While extended lifespans still apply for select applications such as glass manufacturing, most machines undergo retrofit or replacement in a fraction of that time span. As a result, the concept of oversizing motors to ensure long lifetime is no longer relevant. "OEMs that really drive this industry are probably on a three to five year design cycle," says Cromheecke. "The end-users are probably operating the machines longer than the OEMs are billing them as current offerings but probably in that 10 year window, the advantages of newer technologies create incentives to either buy a new machine or retrofit it to take advantage of the newer technologies."

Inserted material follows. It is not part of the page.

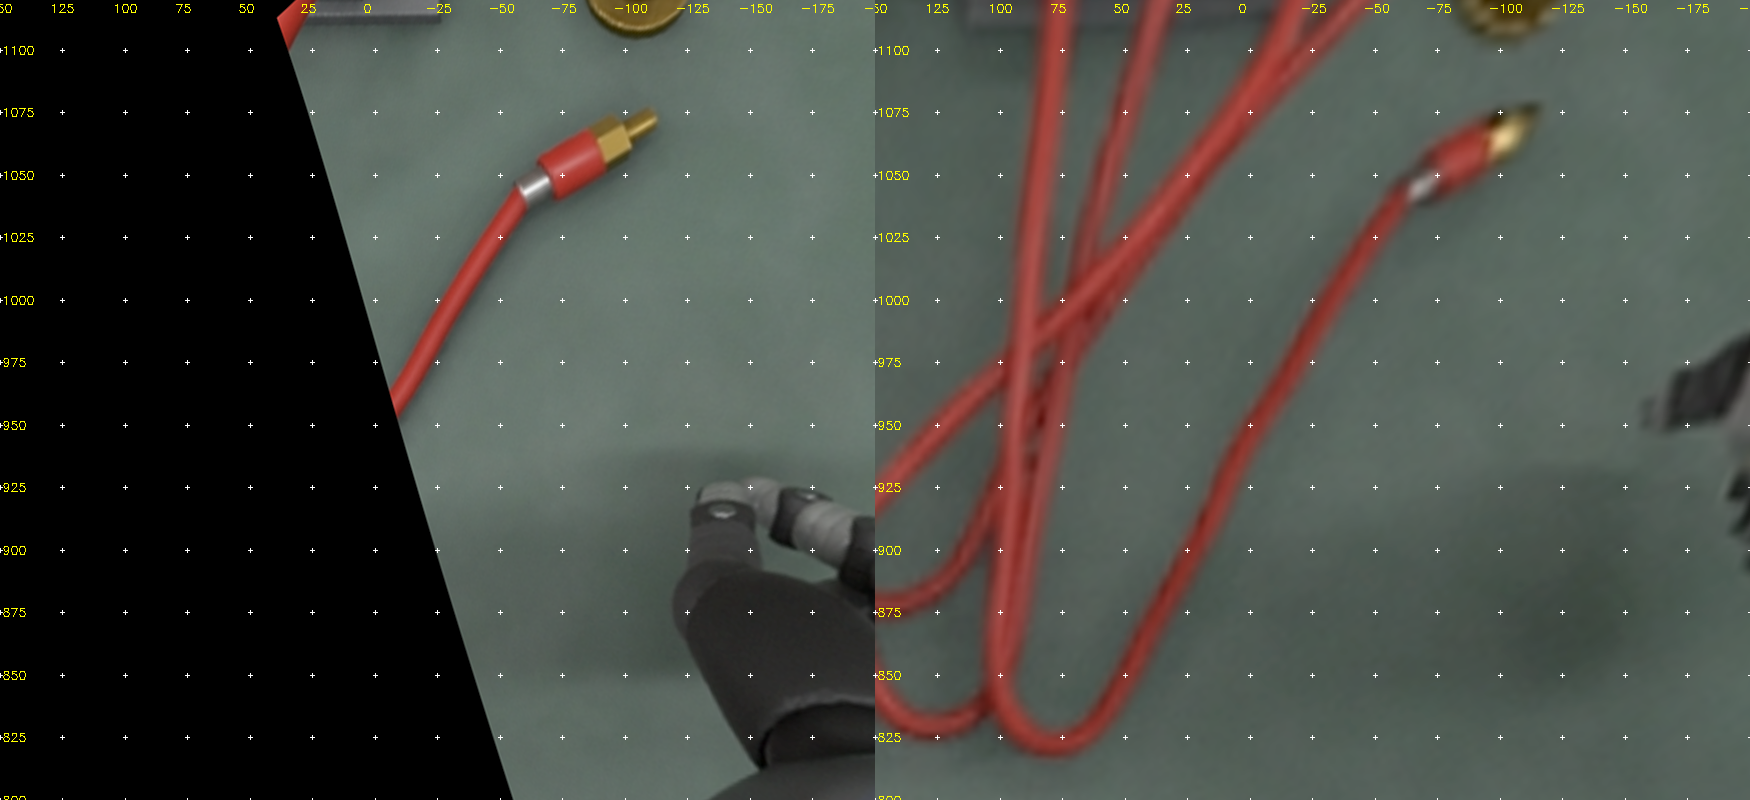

The issue of motors running hot can present something of a trade-off. If the motor is buried within the machine, temperature is typically not a concern so long as the motor runs within its ratings. When the motor is on the outside of the chassis, it can present the potential for operator injury. In such a case, the designer needs to make a trade-off between the cost of going to a larger motor size and the cost of shielding operators from touch hazards. In certain applications such as injection molding of plastic, excess heat dissipated by motors can also potentially damage the end product, in which case end-users may want to oversize the motors to prevent heat buildup. Not only do the motors run cooler, they have larger chassis to dissipate heat.

Keeping it lean
Inventory reduction has traditionally motivated designers to oversize some motors so that the machine as a whole uses fewer distinct components. Yes, some axes wind up with far more muscle than necessary but the trade-off is limiting the amount of money tied up in manufacturing inventory for the OEM and spares inventory for the end user. This applies particularly in industries like semiconductor and automotive manufacturing that feature enormous production lines with high axes counts.

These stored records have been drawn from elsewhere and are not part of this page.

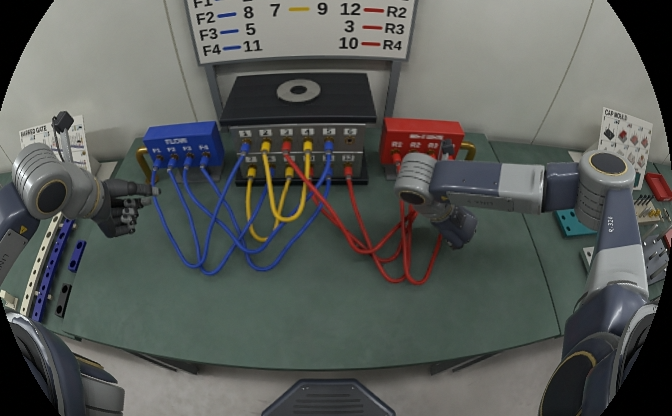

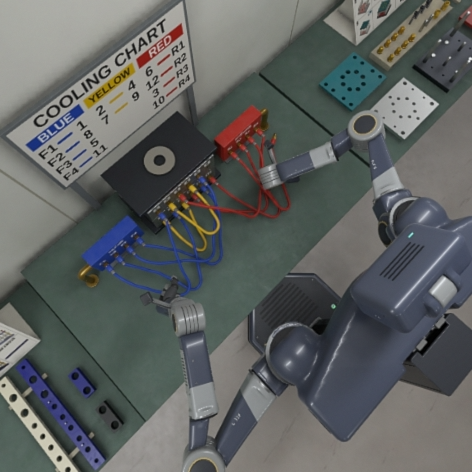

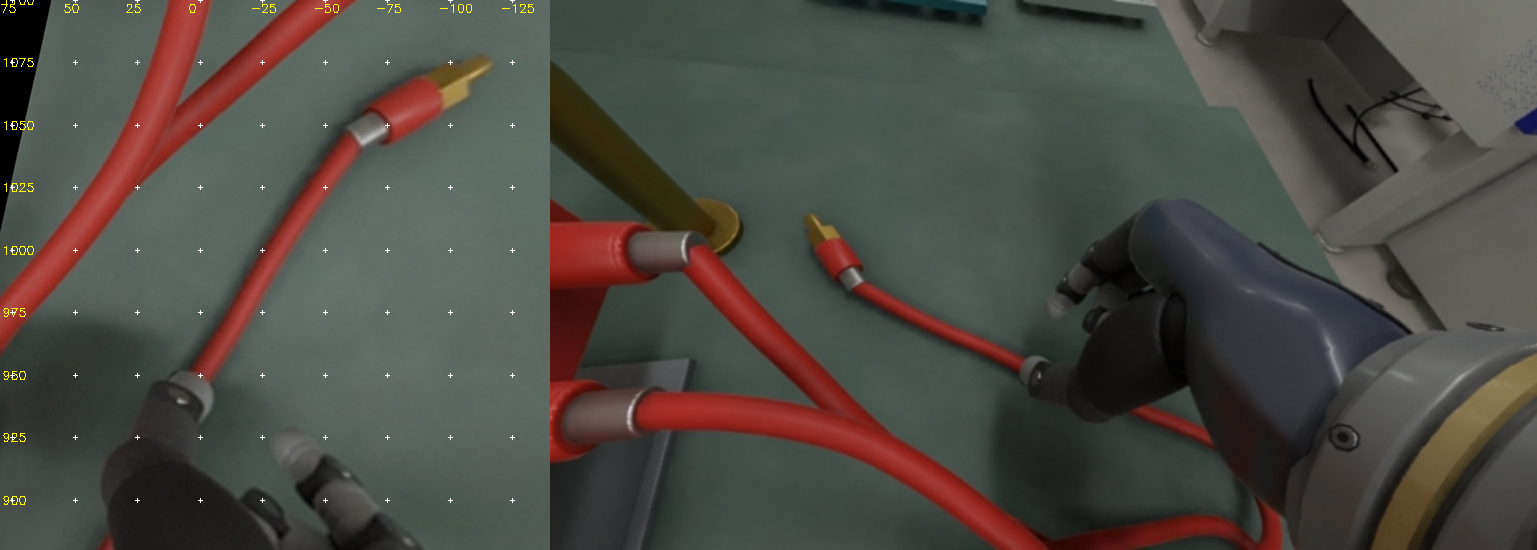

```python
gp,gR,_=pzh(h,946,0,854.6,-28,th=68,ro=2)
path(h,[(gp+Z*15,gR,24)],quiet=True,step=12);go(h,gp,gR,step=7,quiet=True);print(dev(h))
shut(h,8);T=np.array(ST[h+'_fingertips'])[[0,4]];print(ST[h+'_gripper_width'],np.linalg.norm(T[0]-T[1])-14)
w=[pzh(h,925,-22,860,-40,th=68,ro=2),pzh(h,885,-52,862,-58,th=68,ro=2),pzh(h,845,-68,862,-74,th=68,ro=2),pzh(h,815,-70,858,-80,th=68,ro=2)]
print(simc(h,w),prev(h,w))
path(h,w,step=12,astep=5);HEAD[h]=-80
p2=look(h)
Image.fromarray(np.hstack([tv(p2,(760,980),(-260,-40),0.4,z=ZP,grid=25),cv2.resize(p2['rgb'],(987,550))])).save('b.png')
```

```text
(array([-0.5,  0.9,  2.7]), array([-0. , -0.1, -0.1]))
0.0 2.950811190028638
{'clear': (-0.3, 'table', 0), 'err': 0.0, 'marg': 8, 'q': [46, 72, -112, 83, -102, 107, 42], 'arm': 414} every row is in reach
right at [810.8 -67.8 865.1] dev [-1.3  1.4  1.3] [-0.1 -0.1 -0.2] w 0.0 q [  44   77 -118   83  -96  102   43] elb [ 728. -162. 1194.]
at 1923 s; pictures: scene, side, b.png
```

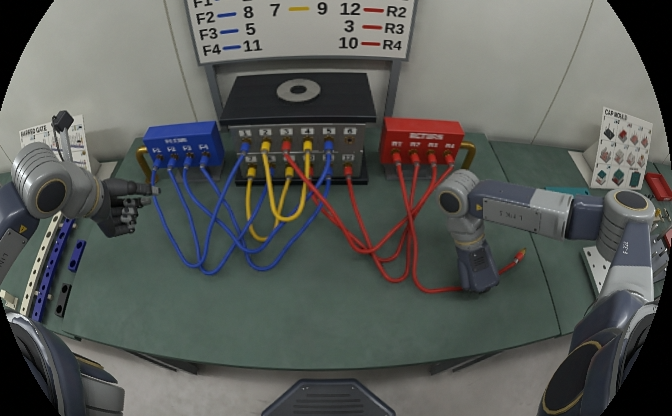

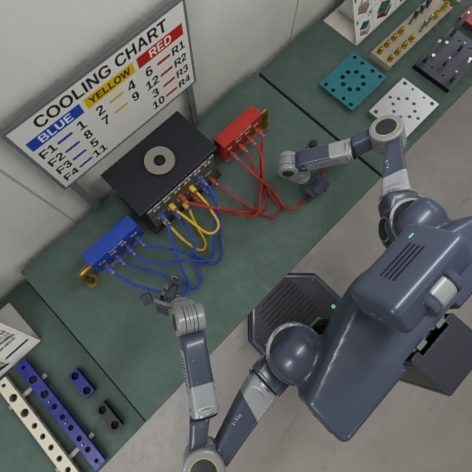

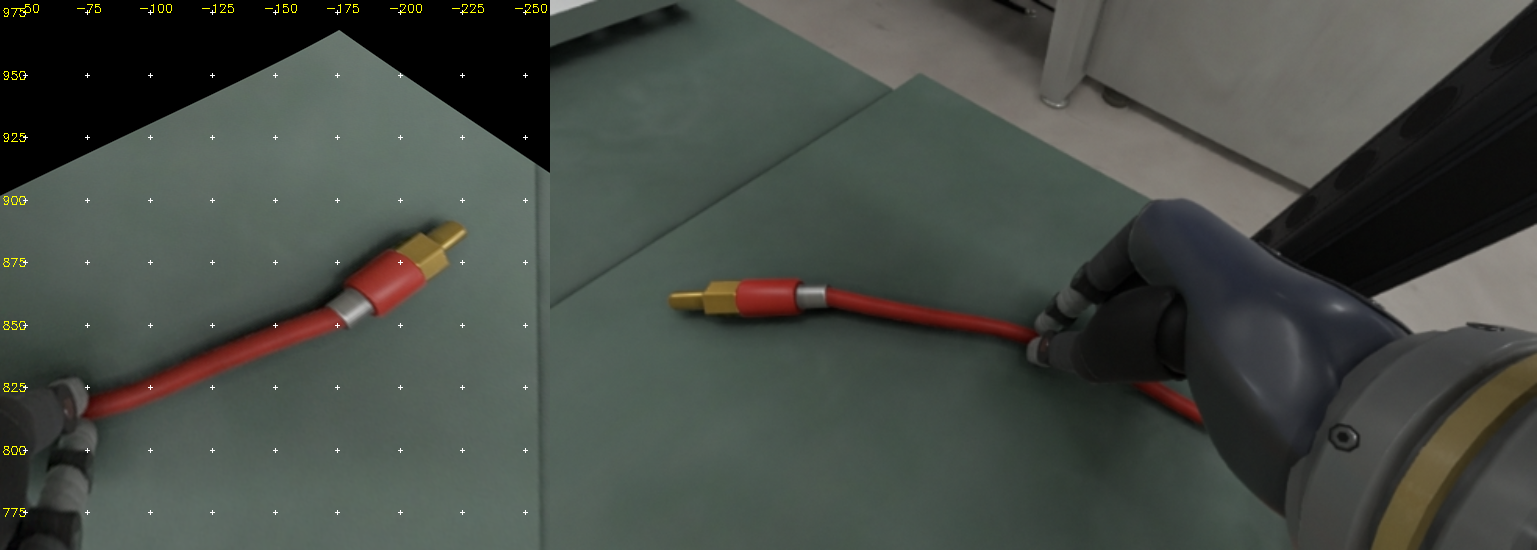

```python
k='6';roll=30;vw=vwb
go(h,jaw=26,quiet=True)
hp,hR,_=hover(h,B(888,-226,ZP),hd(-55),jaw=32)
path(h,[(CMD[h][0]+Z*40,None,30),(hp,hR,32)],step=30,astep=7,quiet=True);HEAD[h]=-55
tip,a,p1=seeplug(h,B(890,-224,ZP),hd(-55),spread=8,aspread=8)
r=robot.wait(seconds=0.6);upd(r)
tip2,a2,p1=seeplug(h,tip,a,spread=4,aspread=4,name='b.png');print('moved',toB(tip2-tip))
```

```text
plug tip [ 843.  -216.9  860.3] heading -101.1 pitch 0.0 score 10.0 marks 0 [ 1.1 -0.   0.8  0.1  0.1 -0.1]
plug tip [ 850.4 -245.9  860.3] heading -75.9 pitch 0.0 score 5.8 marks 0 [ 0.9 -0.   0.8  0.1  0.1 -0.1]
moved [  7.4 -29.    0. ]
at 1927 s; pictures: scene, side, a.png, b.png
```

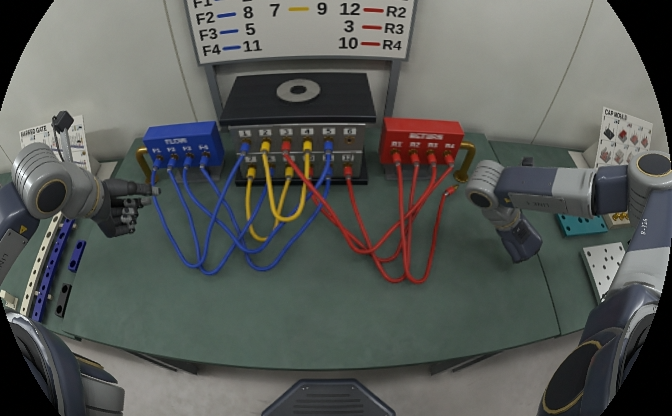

The trade-off for over sizing motors to simplify inventory management is that larger motor increases inertia on the motor side, potentially degrading performance and efficiency. "Now you’re losing energy," says Mueller. "The best move would be to use the optimal size of the motor and match that. Now you're going to have to have two spares on the shelf instead of one, but I think that it's the best solution for the customer."

“We really want customers to understand is what the right size is so that they can compare to that data and make an informed business decision as opposed to just applying rules of thumb and oversizing even the biggest motors to reduce the spare parts inventory," says Cromheecke. "They're doing it relatively blindly today and in a lot of cases we just don't think that's the right thing to do. It's a business session that the company needs to make—we just want them to make it based on a full set of data."

Sizing motors is a nontrivial task that can significantly affect the performance and economics of the final system. Although the standard industry rules of thumb can be simple, for many applications, detailed modeling via industry tools may be the best solution.